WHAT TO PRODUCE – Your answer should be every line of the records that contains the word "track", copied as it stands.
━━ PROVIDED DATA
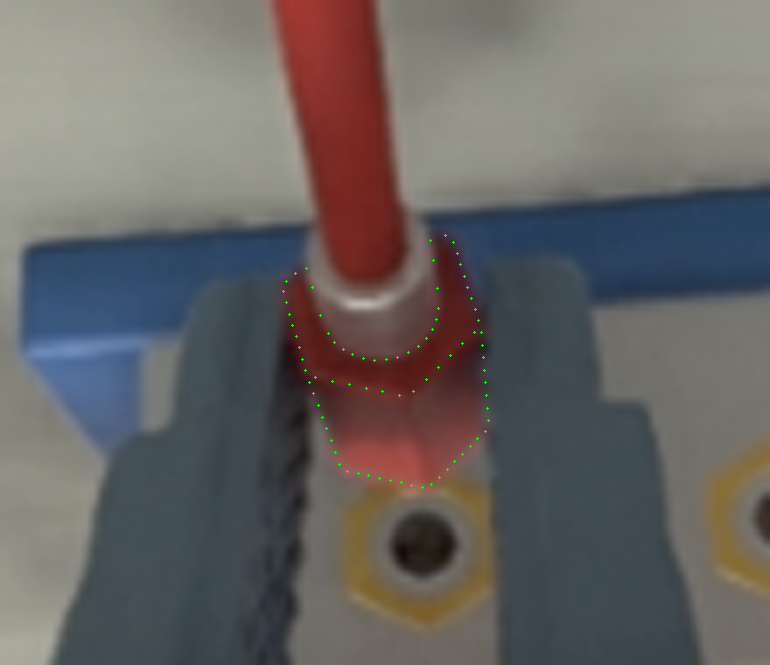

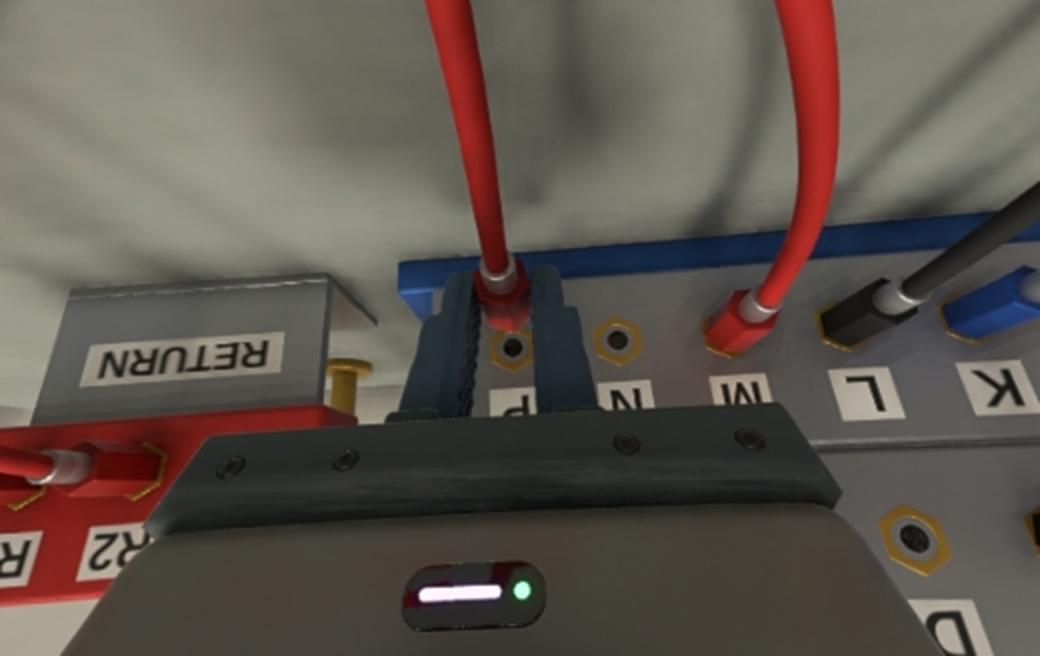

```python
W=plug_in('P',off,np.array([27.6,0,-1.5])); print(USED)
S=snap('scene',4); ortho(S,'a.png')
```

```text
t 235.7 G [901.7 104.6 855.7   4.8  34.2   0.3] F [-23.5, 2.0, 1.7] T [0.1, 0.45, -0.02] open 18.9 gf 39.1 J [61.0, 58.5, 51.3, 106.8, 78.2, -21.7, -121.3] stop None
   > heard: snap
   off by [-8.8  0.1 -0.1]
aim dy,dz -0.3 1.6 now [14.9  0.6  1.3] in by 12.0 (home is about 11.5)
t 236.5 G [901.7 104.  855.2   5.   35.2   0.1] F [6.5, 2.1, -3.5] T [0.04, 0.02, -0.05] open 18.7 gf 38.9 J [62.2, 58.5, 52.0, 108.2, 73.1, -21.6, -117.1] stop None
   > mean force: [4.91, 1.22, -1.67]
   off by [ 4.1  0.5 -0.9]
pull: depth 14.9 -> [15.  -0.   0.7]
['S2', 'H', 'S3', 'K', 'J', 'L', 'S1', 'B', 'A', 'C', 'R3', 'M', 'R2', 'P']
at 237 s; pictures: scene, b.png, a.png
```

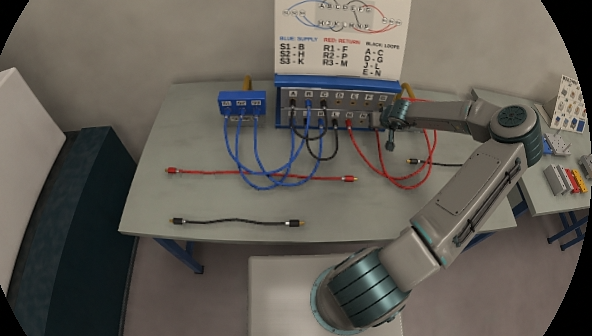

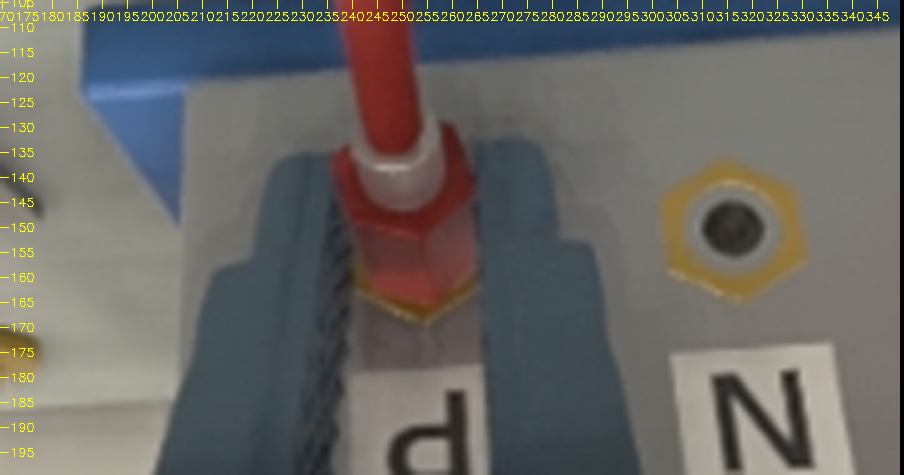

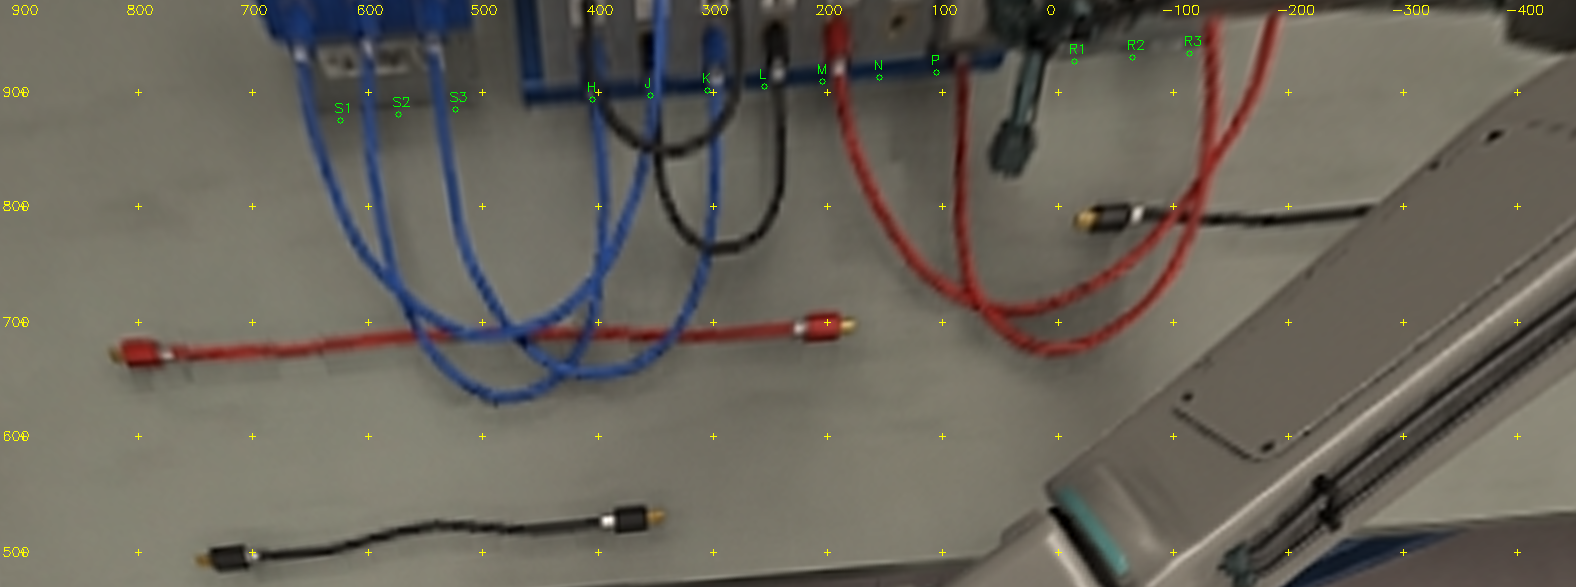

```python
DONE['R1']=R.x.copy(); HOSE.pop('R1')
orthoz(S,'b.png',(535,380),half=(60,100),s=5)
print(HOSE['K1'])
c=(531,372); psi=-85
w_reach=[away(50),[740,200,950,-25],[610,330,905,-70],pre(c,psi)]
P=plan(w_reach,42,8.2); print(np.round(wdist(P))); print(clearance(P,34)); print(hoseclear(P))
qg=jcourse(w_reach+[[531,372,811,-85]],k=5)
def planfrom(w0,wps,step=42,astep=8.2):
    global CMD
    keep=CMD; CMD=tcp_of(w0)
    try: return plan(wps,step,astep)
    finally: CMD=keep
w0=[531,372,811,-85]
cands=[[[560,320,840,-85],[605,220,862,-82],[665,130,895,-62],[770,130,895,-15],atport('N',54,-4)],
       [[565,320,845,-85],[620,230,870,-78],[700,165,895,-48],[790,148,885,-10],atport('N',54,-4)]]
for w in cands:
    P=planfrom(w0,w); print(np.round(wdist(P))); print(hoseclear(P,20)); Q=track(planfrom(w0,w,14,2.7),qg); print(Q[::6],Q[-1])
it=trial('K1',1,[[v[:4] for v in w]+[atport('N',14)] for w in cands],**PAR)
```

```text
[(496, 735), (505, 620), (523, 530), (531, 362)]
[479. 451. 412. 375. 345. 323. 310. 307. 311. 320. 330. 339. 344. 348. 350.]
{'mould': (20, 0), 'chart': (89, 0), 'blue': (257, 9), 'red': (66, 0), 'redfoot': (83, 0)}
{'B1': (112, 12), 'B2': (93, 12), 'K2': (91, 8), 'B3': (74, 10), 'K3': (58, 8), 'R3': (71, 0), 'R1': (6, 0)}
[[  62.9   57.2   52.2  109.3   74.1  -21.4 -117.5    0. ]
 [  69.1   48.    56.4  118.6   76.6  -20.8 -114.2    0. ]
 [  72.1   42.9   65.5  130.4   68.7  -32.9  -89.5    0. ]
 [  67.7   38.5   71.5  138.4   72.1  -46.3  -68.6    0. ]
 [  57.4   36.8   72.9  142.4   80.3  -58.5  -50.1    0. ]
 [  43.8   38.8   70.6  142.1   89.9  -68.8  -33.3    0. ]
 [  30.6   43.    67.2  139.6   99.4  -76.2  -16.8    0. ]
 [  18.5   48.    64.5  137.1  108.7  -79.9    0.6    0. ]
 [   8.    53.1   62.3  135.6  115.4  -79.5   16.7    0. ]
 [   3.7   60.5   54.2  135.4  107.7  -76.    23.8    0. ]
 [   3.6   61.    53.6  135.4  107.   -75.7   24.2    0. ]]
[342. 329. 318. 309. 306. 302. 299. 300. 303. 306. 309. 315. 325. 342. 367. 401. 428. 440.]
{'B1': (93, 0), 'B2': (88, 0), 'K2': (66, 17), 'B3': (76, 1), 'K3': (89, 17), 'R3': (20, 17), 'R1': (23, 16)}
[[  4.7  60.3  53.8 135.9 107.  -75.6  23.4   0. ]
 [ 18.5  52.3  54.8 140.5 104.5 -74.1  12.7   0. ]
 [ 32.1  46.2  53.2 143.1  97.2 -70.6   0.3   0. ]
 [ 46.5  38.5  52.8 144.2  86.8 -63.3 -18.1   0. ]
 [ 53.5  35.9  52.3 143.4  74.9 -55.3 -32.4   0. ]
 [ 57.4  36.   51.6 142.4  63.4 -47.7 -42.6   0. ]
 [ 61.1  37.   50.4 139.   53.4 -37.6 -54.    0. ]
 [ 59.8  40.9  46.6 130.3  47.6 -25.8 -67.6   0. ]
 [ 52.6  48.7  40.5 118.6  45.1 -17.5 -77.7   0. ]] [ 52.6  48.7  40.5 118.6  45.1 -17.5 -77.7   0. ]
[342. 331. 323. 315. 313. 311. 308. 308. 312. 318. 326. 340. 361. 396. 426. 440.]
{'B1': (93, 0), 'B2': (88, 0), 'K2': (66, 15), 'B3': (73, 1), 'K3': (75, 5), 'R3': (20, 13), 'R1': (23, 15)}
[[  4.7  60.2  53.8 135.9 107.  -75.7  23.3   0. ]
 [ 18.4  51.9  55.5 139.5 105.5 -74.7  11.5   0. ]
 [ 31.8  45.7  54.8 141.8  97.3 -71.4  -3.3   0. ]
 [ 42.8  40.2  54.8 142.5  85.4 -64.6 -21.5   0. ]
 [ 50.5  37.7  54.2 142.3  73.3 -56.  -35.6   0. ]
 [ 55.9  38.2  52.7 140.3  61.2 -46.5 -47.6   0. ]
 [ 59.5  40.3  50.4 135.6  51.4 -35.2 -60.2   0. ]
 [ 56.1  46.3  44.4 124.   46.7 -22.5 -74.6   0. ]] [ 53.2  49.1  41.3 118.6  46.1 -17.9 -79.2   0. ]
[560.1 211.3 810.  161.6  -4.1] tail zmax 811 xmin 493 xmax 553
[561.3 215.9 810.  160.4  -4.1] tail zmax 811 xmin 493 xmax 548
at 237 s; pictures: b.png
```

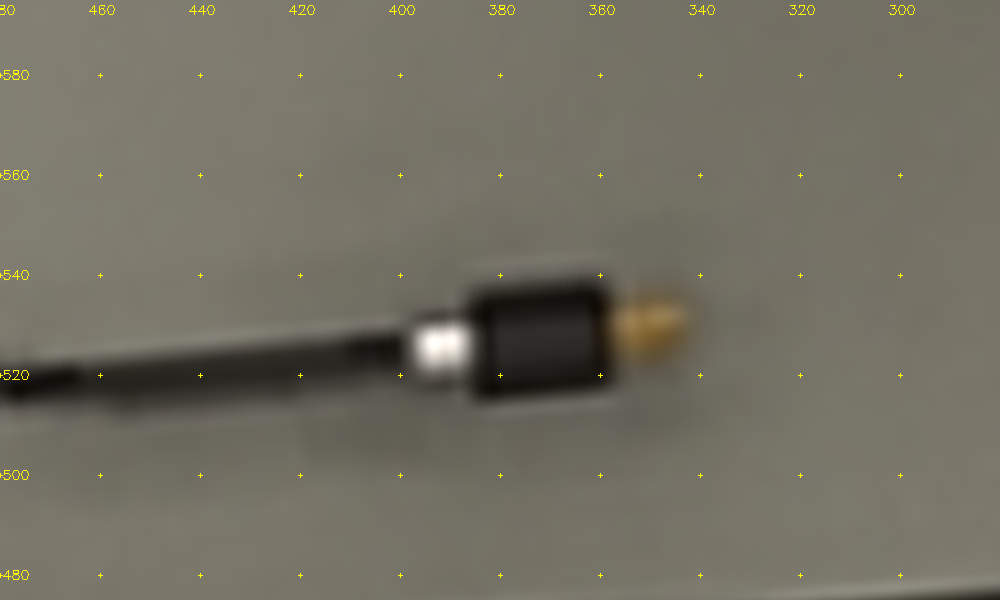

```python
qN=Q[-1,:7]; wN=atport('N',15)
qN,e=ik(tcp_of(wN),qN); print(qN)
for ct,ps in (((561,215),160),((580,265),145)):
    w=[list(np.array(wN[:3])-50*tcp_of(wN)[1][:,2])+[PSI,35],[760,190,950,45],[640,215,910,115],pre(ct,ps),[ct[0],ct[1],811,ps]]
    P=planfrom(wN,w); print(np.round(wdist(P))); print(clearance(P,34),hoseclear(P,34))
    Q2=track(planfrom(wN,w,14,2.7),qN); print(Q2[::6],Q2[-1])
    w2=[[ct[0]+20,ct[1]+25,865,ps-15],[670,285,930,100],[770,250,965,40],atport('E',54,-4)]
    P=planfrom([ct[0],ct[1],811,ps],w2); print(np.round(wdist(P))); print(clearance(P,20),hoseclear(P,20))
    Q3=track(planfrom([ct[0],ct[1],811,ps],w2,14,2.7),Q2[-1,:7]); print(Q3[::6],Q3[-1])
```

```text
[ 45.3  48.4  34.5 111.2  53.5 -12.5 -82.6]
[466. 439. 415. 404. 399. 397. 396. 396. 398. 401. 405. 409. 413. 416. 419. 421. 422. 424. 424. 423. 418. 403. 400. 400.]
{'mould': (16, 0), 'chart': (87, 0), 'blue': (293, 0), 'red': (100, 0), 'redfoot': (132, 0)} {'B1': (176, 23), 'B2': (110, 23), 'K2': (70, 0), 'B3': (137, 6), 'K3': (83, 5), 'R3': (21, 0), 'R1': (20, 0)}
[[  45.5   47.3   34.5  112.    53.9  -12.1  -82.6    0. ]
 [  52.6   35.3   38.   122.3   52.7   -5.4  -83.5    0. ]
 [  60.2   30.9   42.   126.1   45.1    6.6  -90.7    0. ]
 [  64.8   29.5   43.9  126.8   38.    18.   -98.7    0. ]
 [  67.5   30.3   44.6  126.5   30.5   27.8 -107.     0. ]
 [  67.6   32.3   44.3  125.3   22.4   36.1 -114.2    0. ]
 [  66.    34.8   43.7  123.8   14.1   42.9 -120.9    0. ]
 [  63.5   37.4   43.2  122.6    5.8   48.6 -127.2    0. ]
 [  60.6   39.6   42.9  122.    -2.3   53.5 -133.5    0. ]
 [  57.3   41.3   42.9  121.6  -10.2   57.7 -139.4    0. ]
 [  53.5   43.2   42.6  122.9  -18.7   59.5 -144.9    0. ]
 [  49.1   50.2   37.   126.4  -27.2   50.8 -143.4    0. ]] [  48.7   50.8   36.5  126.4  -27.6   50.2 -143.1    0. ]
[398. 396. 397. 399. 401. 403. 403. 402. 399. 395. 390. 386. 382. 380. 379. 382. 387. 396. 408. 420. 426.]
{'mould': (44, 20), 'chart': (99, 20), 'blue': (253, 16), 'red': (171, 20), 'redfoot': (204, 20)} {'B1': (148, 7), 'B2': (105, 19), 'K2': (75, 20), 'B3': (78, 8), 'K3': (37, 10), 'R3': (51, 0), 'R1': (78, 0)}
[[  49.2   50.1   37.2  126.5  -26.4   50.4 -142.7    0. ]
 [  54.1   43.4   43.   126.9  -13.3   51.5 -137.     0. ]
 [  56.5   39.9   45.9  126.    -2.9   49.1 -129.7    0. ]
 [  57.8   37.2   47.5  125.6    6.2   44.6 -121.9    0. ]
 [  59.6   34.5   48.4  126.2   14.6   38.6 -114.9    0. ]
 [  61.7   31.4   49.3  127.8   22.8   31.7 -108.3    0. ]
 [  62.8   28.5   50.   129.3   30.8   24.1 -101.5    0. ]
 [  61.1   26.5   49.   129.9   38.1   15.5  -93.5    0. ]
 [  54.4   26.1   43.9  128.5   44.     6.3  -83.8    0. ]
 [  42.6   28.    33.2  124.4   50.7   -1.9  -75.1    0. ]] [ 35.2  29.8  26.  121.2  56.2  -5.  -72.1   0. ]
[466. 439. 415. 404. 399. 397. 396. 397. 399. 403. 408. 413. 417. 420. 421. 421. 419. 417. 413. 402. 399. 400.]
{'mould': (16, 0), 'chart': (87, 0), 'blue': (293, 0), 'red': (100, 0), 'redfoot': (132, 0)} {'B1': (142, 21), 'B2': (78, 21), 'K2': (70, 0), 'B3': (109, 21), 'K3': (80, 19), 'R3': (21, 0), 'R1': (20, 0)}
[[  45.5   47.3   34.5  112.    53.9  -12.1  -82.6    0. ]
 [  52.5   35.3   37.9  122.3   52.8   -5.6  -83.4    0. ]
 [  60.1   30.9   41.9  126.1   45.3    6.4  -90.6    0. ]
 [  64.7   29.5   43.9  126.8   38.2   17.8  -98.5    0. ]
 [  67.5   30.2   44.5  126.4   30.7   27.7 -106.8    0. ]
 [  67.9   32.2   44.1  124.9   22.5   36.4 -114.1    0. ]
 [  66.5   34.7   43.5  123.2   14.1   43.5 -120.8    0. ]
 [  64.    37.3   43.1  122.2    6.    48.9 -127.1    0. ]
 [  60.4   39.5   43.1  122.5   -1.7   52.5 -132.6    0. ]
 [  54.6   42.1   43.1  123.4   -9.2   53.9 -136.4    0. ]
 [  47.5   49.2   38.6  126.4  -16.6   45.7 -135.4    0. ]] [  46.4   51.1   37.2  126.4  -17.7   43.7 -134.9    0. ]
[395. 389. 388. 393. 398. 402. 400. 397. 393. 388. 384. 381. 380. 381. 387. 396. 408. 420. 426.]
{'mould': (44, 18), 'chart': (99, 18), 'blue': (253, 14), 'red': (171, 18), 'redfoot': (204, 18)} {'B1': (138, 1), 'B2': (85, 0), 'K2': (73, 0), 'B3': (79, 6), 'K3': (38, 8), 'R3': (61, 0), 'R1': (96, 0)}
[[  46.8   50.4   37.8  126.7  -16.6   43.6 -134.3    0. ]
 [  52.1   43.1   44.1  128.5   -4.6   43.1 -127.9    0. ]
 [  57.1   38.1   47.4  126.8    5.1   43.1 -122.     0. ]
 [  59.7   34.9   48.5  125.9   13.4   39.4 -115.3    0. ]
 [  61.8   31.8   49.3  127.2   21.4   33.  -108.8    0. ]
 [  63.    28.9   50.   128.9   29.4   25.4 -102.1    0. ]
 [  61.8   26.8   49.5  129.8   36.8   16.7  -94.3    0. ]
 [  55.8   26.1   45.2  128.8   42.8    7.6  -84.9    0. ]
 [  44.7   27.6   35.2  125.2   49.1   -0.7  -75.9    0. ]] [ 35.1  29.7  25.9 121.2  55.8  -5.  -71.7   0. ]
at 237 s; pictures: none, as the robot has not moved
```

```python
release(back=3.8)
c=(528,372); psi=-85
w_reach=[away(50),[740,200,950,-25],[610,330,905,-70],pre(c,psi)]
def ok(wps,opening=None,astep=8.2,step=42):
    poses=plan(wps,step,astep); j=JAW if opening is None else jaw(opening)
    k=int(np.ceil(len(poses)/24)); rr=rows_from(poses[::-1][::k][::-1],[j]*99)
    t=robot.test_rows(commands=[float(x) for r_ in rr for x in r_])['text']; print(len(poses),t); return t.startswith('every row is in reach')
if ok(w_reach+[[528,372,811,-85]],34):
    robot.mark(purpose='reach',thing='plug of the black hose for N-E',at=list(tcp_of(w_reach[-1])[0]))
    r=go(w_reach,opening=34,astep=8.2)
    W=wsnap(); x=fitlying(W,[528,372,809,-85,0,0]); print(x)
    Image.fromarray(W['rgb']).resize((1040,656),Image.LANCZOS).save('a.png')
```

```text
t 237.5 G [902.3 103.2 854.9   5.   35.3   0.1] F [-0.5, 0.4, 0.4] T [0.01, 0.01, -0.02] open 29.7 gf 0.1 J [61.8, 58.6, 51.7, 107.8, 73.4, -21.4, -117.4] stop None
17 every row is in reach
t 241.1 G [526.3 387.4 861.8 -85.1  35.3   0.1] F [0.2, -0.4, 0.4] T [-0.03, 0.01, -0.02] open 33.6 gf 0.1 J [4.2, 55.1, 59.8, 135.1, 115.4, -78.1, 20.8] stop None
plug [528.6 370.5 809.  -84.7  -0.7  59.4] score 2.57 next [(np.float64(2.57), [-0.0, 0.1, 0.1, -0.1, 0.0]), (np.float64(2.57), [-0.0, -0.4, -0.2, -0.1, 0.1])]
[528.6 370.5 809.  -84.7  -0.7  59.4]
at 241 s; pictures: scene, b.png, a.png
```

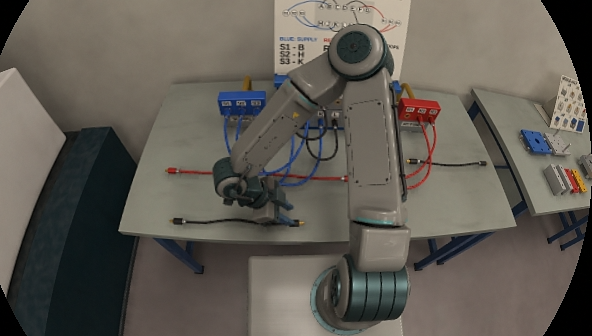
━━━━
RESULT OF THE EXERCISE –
    P=planfrom(w0,w); print(np.round(wdist(P))); print(hoseclear(P,20)); Q=track(planfrom(w0,w,14,2.7),qg); print(Q[::6],Q[-1])
    Q2=track(planfrom(wN,w,14,2.7),qN); print(Q2[::6],Q2[-1])
    Q3=track(planfrom([ct[0],ct[1],811,ps],w2,14,2.7),Q2[-1,:7]); print(Q3[::6],Q3[-1])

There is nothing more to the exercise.